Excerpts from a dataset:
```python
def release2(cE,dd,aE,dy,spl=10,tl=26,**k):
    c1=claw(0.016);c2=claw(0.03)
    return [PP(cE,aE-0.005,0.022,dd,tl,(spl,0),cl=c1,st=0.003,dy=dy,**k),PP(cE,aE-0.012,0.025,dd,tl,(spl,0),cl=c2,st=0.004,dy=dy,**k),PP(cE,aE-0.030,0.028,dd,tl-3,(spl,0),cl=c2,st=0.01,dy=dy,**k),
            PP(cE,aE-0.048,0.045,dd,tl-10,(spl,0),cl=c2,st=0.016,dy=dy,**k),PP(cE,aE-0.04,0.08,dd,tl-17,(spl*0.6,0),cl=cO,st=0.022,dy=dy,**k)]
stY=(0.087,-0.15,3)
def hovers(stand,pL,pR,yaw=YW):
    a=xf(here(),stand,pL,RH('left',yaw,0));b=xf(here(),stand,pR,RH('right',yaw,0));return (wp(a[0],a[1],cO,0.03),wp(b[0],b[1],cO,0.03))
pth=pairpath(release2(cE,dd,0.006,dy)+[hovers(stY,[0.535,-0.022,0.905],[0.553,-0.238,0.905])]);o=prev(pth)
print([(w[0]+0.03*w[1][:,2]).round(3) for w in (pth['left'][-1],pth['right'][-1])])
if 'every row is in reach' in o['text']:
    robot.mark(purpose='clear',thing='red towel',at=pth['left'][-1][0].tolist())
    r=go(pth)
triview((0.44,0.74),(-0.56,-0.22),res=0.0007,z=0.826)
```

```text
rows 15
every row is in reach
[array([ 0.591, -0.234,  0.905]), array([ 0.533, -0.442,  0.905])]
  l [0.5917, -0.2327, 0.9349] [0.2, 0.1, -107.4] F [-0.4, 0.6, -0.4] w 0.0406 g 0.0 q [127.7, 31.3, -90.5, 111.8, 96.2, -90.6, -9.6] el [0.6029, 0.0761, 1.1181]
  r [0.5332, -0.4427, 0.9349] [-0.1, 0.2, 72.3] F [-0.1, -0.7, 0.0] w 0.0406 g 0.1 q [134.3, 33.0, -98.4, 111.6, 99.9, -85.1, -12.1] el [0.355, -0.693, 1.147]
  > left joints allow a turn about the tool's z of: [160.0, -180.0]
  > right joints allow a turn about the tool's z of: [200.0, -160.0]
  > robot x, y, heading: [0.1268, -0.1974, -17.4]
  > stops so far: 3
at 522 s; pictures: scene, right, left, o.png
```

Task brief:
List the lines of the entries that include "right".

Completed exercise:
    a=xf(here(),stand,pL,RH('left',yaw,0));b=xf(here(),stand,pR,RH('right',yaw,0));return (wp(a[0],a[1],cO,0.03),wp(b[0],b[1],cO,0.03))
print([(w[0]+0.03*w[1][:,2]).round(3) for w in (pth['left'][-1],pth['right'][-1])])
  > right joints allow a turn about the tool's z of: [200.0, -160.0]
at 522 s; pictures: scene, right, left, o.png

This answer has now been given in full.